Neben der Akutbehandlung, Rehabilitation und Pflege bezeichnet die Prävention eine weitere wichtige Säule des Gesundheitswesens. „Die Angebote in diesem Bereich sollen einen Beitrag zur Erhaltung und Verbesserung der körperlichen, psychischen und sozialen Leistungsfähigkeit leisten. Die Kernziele, die hinter diesen Gesundheits- und Präventionssport-Angeboten stehen, sind im Wesentlichen die Stärkung von physischen und psychosozialen Gesundheitsressourcen, die Verminderung von Risikofaktoren, die Bewältigung von Beschwerden und Missbefinden, der Aufbau von Bindungen an gesundheitssportliche Aktivitäten und die Verbesserung der Bewegungsverhältnisse“, beschreibt Budde die Inhalte.
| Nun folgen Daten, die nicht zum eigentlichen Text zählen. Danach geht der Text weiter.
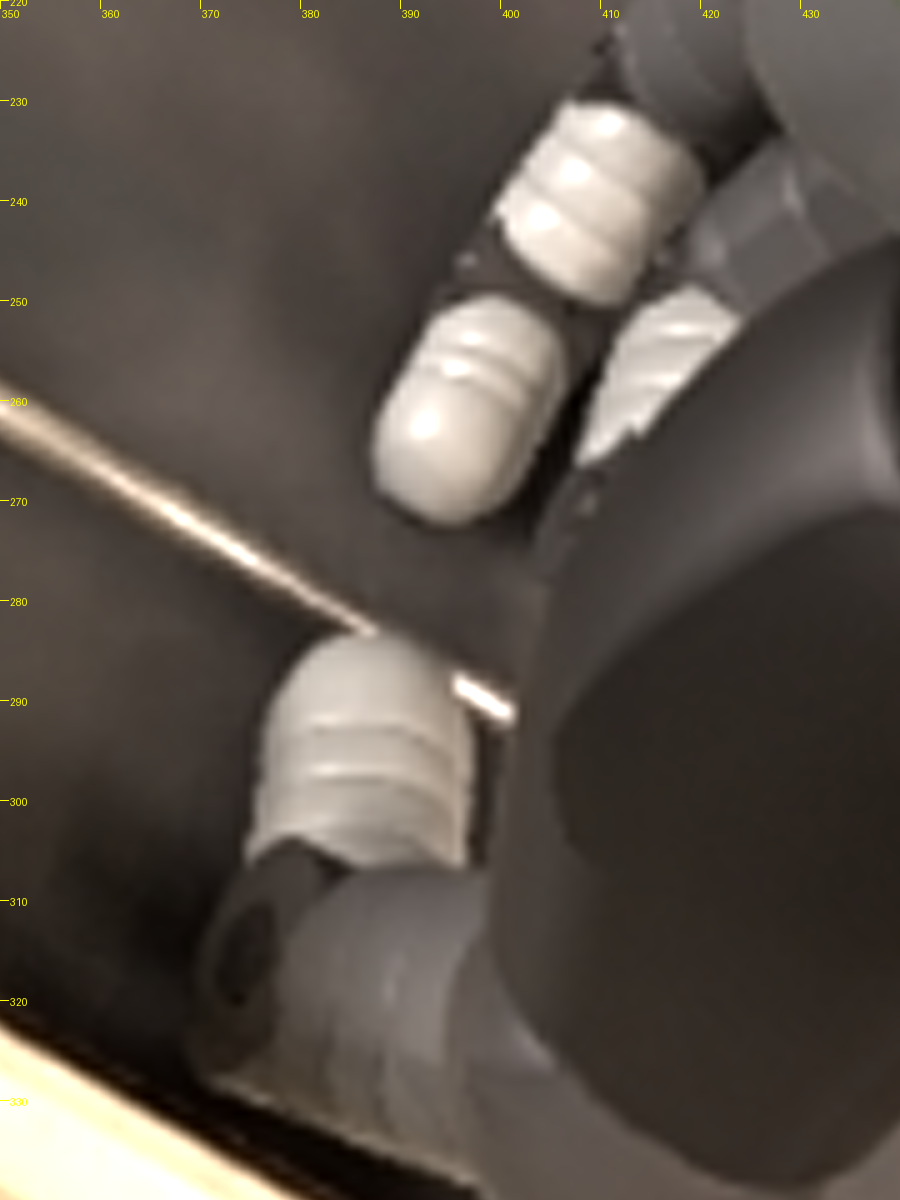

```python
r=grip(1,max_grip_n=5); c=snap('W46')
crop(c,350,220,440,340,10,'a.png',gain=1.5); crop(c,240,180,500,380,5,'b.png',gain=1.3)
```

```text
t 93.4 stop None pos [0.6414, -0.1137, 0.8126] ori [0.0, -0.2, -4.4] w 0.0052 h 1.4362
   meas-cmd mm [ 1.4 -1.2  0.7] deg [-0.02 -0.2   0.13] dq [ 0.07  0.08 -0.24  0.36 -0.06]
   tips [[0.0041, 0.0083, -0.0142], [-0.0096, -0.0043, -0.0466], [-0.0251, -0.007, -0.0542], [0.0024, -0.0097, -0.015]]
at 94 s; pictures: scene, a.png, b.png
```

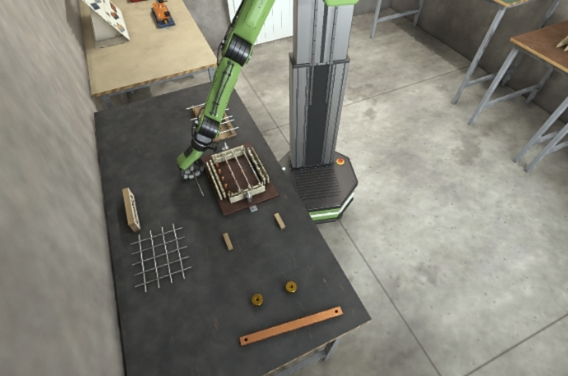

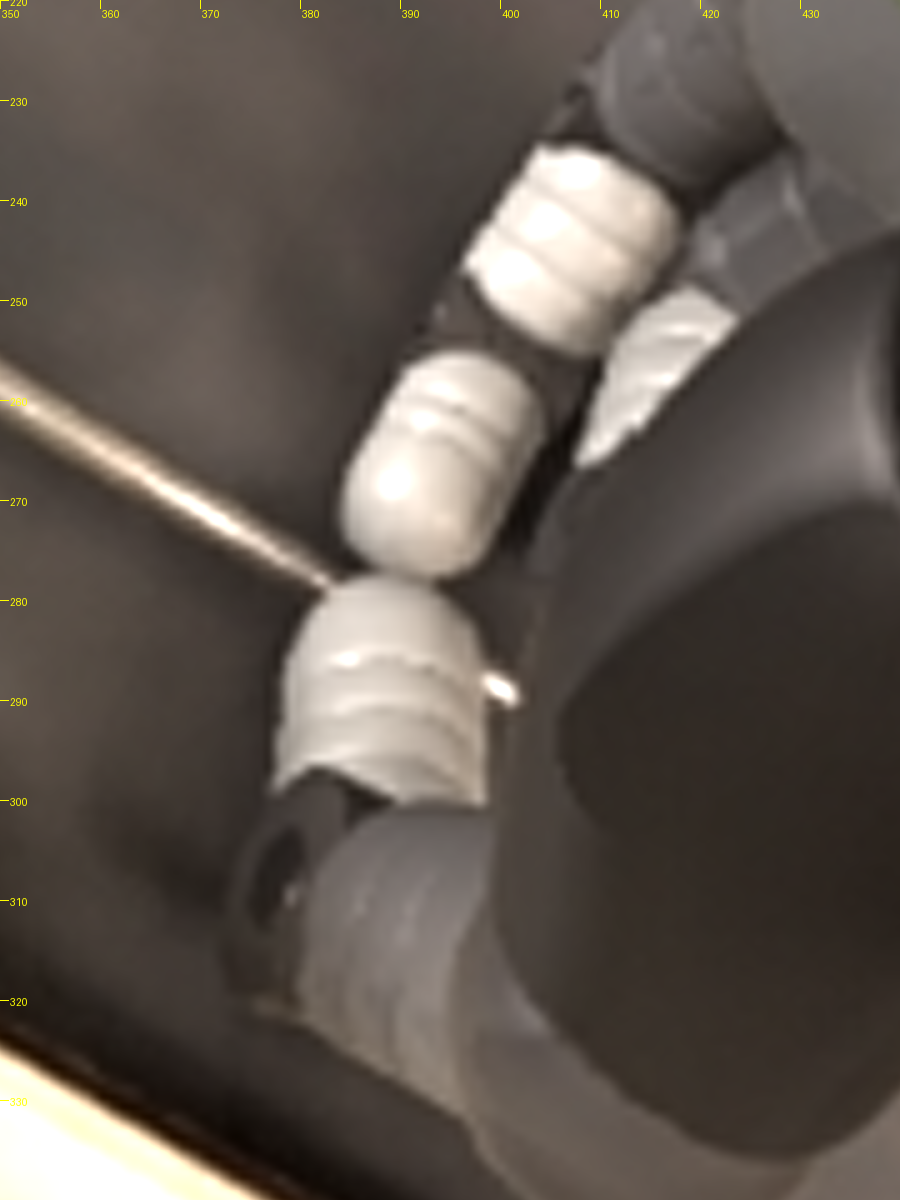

Um ein flächendeckendes Netz qualitativ abgesicherter präventiver Sport- und Bewegungsangebote aufzubauen und den Qualitätsstandard der anerkannten Angebote sicherzustellen, hat der Deutsche Olympische Sport-Bund (DOSB) gemeinsam mit seinen Fachverbänden, den Landessportbünden und der Bundesärztekammer das Qualitätssiegel „Sport pro Gesundheit“ entwickelt.

„Unsere Sportvereine leisten einen wesentlichen Beitrag zur Gesundheitsförderung und bieten Menschen, die ganz gezielt etwas für ihre Gesundheit tun wollen, ein qualitativ hochwertiges Angebot“, berichtet Budde. Um diesen Pool von engagierten Mitarbeitern zu fördern und weitere interessierte Personen zu qualifizieren, bietet der KSB HSK am 22. und 23. August das Basismodul „Prävention Erwachsene/Ältere“ an, das zur Verlängerung der Übungsleiter-C-Lizenz genutzt werden kann sowie zur Teilnahme an verschiedenen Aufbaumodulen berechtigt. Das Aufbaumodul „Prävention Herz-Kreislauf-System“ wird im September 2015 angeboten.

„Teilnehmer eines präventiven Gesundheitssportangebots können bei ihrer Krankenkassen nach einer Kostenübernahme fragen“, gibt Budde einen Tipp. In der Regel werde, so Budde weiter, bei regelmäßiger Teilnahme (mindestens 80 Prozent) zwischen 70 und 100 Prozent der Kurskosten übernommen. „Es werden maximal zwei Kurse pro Versichertem und Kalenderjahr gefördert“, sagte Budde abschließend.